Brandon Sun, April 14, 2005 - David McConkey
An era ended when Davie Weiss, the former owner of Brandon Scrap Iron
and Metals Recycling, died recently at age 91.
His scrap yard at First and Pacific was a Brandon landmark for more than half a century. How many people over the years took in hides, furs, scraps of copper, or a truckload of old farm machinery? How many fondly referred to the business as “Skunk and Junk”?
How many answered the call to earn a few bucks breaking batteries? “Hard and dirty work,” according to his ad in the Brandon Sun. Some quit at noon, but you were paid more per hour if you could stick it out for the whole day.
Davie Weiss was a self-made man, who grew up poor in small town Saskatchewan. He exemplified the ideal of combining hard work and creating opportunity where he could find it. He wasn’t afraid to get his hands dirty, and in his case, he made a good living from waste.
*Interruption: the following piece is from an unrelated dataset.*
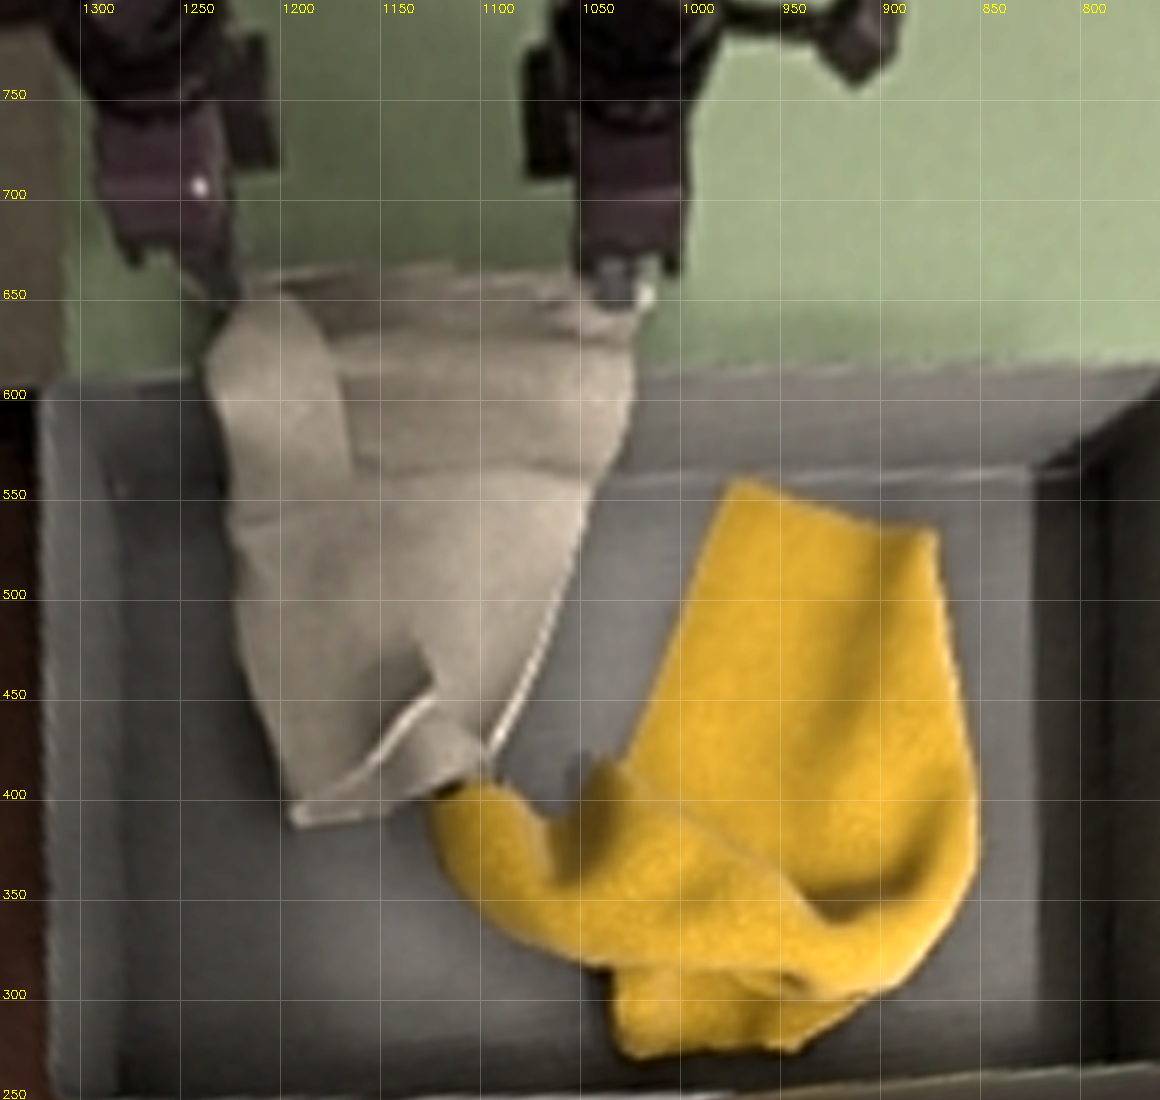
Being Jewish, he also survived and thrived when there was still much discrimination in our society. There are those who remember not only subtle prejudice, but also public signs in Manitoba that even said “No Jews or Dogs Allowed.”
The obituary in the Brandon Sun mentioned how Davie Weiss was a successful businessman, and a civic leader, serving on Brandon’s City Council. As well, he was very tolerant and understanding towards everyone, and to the diversity of the faiths of all people.
I was fortunate to have met Mr. Weiss. He was still in business when Westman Recycling was just getting started. We were part of a newer trend to recycle more materials, and to bring recycling into every household on a daily basis. Recycling was starting to be viewed in a larger context of environmental responsibility.
The scrap business rides on a roller coaster of prices that change daily. But the Weiss motto was, regardless of markets, he would always buy whatever you were wiling to bring to him.
Recycling markets are still subject to changing prices. Today, however, market fluctuations are evened out by a greater mixture of materials, and often supplemented by funding from levies which consumers pay when they first purchase the product.
I once asked Mr. Weiss about the “skunk” in his business. He answered that skunk fur could be a valuable commodity, and, if done properly, did not stink! There is the genius of an entrepreneur like Weiss: out of things like skunk skins he could create a successful business, employ people, and spread cash around to the many people who sold to him. He turned garbage into money!
The Weiss scrap yard at First and Pacific was a traditional one, located near the centre of town, and close to a residential area. It was right by the railway tracks as well as by the Assiniboine River. There are many such locations all over the country, because that is how cities developed and grew.
Today, of course, new recycling facilities are constructed in more appropriate areas, like the locations where Wesman Salvage and Westman Recycling are now. Environmental and other concerns of locating in more sensitive areas like beside a river or residential neighbourhood were not recognized until more recently.
All traces of Brandon Scrap Iron at First and Pacific soon will be gone. Everything is being knocked down and cleaned up in preparation for the new City of Brandon public safety building. But the spirit of the life of Davie Weiss lives on. Recycling is still growing. Discrimination is still receding. Entrepreneurs are still searching for innovative ways to make a livelihood out of what otherwise would be unwanted or overlooked.
Every so often, especially when I go by First and Pacific, I will pause and reflect on the vision and hard work of Brandon’s Davie Weiss.